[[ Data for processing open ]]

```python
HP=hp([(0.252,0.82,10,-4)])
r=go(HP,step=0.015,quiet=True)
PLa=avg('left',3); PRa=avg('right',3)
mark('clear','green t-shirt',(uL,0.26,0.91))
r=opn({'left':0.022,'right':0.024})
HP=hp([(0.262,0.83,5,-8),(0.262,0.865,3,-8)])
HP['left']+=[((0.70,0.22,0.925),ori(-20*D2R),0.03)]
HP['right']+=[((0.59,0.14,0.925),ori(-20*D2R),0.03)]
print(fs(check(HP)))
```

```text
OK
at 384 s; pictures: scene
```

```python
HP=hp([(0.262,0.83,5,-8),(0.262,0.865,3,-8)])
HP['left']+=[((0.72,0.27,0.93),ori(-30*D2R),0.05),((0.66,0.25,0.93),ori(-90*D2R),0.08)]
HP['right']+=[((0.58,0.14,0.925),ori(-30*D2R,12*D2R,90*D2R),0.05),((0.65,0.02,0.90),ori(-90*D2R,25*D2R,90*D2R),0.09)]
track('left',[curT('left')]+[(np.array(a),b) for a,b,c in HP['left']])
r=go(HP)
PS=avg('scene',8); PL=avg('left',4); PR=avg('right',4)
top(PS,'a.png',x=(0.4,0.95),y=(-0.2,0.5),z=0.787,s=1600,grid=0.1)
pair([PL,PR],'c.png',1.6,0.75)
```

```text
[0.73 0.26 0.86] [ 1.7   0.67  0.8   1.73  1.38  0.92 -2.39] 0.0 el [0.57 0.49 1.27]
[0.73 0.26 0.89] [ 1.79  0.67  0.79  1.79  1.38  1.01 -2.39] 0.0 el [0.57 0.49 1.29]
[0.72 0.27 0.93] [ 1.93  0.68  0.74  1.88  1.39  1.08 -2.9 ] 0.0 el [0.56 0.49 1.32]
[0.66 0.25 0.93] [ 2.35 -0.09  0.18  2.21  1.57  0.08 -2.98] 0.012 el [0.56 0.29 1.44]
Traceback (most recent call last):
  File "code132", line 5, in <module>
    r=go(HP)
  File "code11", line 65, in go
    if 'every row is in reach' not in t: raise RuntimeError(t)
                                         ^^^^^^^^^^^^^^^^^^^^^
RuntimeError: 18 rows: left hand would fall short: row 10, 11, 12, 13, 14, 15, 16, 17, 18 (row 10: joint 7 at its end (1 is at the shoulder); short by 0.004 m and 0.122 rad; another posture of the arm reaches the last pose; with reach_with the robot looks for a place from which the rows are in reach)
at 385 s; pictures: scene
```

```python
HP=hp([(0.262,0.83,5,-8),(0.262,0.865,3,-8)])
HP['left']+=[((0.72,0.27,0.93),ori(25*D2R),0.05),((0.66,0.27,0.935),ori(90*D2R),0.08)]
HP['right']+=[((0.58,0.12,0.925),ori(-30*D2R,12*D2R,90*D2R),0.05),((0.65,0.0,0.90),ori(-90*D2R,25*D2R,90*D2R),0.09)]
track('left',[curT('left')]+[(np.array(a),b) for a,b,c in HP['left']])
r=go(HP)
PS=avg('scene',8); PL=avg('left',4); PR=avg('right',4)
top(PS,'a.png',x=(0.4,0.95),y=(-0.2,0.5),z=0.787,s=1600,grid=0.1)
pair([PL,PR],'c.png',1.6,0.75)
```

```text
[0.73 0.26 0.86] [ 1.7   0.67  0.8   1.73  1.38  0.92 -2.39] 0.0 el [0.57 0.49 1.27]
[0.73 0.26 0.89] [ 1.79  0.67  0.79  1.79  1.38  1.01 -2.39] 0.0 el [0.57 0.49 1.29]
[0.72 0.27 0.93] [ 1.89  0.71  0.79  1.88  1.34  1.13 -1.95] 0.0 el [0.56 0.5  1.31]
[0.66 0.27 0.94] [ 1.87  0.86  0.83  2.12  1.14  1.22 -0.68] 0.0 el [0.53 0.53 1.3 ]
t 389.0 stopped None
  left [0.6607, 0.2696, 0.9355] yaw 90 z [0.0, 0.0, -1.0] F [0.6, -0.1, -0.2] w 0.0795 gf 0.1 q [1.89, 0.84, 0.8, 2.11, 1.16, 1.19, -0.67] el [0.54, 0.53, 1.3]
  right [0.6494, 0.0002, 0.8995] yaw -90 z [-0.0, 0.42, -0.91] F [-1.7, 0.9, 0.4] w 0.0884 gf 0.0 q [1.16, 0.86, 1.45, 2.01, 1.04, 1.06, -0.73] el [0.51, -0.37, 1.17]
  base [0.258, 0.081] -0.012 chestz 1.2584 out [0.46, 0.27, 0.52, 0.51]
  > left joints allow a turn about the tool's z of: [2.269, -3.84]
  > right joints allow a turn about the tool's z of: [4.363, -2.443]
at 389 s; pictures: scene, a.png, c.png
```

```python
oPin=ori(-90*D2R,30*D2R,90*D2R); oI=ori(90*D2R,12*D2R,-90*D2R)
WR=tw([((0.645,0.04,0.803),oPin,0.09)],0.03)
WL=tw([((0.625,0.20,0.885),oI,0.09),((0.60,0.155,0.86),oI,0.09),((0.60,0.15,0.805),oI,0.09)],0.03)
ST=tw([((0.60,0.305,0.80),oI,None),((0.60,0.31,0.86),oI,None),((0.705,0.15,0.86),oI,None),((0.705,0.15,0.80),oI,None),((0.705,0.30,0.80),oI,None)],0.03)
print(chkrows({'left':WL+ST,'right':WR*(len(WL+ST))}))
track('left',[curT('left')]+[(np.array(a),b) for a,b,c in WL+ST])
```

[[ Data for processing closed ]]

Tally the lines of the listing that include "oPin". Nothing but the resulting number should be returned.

2